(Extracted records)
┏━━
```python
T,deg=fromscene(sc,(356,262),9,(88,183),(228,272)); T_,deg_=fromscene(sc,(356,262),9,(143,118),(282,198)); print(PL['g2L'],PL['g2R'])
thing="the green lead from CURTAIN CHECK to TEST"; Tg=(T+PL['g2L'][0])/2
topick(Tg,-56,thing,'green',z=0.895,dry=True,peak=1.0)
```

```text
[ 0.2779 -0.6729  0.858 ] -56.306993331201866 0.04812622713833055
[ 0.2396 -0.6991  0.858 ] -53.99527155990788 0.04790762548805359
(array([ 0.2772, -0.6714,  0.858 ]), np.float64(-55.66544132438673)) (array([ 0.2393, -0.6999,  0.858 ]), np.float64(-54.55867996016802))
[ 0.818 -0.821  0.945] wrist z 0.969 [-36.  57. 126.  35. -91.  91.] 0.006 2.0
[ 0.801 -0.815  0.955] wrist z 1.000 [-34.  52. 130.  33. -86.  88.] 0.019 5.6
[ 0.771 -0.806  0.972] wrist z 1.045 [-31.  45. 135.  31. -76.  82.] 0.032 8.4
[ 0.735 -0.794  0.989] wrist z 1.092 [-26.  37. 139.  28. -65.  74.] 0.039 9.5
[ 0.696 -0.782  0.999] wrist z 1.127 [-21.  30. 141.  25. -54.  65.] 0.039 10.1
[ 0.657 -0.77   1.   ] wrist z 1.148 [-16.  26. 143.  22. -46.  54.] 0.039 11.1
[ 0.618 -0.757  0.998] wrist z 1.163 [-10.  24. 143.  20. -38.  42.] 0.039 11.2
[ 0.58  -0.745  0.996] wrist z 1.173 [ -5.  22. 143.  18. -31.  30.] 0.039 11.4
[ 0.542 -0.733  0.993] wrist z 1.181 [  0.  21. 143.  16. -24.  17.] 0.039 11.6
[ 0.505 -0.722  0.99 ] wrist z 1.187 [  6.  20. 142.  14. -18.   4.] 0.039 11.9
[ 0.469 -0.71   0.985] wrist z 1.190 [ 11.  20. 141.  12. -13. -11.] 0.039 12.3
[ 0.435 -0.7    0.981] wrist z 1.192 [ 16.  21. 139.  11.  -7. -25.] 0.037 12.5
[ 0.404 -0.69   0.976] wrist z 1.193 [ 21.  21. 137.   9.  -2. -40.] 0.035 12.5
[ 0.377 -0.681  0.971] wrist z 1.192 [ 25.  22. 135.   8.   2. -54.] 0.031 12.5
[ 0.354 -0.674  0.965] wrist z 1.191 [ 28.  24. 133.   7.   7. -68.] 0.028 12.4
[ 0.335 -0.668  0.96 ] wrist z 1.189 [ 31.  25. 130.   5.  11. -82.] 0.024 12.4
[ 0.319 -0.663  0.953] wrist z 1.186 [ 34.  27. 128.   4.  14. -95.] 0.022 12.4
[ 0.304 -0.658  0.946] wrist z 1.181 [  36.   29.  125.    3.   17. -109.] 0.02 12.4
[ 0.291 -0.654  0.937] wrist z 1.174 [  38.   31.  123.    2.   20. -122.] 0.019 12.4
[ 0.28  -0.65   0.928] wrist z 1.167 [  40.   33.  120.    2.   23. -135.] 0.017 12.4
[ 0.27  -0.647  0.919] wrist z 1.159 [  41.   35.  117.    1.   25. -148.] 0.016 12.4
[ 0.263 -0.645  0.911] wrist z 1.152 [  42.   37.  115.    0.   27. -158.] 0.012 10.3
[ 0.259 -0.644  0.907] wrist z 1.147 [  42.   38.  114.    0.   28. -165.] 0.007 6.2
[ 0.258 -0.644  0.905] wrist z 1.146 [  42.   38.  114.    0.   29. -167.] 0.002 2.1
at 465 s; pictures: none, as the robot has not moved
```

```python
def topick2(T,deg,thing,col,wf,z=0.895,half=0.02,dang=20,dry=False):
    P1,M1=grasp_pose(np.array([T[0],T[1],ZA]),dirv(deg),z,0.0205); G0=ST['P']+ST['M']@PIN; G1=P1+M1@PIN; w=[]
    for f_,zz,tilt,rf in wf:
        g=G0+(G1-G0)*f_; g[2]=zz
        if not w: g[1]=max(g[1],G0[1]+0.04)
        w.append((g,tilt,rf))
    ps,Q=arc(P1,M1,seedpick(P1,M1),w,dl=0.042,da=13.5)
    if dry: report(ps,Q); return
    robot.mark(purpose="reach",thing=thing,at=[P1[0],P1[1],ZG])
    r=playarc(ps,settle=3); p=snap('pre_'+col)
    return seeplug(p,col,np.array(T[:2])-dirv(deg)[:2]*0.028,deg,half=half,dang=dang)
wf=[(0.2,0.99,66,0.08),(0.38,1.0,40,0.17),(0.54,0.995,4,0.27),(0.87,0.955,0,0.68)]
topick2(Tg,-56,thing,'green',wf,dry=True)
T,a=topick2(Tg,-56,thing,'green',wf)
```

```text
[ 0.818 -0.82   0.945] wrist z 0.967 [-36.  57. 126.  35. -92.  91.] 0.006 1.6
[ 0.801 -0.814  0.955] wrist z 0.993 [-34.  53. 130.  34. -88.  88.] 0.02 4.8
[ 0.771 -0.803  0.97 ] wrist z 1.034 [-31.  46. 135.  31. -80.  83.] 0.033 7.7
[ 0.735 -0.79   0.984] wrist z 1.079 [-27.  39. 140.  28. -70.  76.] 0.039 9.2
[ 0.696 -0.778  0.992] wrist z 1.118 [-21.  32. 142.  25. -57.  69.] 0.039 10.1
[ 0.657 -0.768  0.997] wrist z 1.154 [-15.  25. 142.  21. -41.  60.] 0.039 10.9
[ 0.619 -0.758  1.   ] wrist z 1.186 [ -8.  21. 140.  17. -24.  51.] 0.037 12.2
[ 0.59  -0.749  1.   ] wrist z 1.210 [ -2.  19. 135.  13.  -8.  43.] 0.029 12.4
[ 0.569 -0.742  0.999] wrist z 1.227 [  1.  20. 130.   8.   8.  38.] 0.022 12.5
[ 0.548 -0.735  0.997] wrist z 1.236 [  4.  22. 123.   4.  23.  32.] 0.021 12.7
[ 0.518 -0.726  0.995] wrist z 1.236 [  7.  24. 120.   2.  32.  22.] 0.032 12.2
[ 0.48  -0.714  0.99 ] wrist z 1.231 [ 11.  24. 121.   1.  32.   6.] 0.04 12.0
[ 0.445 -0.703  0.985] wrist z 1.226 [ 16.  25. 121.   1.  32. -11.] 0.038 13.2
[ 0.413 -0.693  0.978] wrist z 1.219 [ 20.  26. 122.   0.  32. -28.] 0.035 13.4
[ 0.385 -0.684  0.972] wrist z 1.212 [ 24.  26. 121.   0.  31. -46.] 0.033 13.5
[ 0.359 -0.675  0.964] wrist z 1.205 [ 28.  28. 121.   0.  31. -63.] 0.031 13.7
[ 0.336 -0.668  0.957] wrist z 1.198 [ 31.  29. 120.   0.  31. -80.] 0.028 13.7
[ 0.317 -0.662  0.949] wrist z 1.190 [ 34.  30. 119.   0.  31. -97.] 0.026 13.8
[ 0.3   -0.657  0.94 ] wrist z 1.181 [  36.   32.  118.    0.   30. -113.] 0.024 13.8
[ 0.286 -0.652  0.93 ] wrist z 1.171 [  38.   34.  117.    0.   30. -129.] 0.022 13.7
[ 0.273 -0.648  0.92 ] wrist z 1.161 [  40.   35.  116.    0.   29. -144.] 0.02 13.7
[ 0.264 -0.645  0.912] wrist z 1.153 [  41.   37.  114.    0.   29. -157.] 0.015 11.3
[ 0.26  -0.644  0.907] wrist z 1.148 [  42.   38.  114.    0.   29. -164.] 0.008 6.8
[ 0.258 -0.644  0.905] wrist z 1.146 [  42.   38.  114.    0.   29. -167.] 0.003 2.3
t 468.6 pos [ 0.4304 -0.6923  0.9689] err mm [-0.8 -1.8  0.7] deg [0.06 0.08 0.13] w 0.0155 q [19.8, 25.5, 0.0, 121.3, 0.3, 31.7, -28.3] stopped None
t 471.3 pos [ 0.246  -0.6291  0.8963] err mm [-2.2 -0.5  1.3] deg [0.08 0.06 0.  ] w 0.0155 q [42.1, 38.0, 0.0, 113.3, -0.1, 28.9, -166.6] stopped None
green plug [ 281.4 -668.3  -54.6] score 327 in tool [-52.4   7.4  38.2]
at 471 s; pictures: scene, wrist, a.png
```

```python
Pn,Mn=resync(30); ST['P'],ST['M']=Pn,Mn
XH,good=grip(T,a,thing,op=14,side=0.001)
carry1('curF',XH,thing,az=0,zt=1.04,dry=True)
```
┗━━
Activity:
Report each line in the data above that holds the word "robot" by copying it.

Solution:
at 465 s; pictures: none, as the robot has not moved
    robot.mark(purpose="reach",thing=thing,at=[P1[0],P1[1],ZG])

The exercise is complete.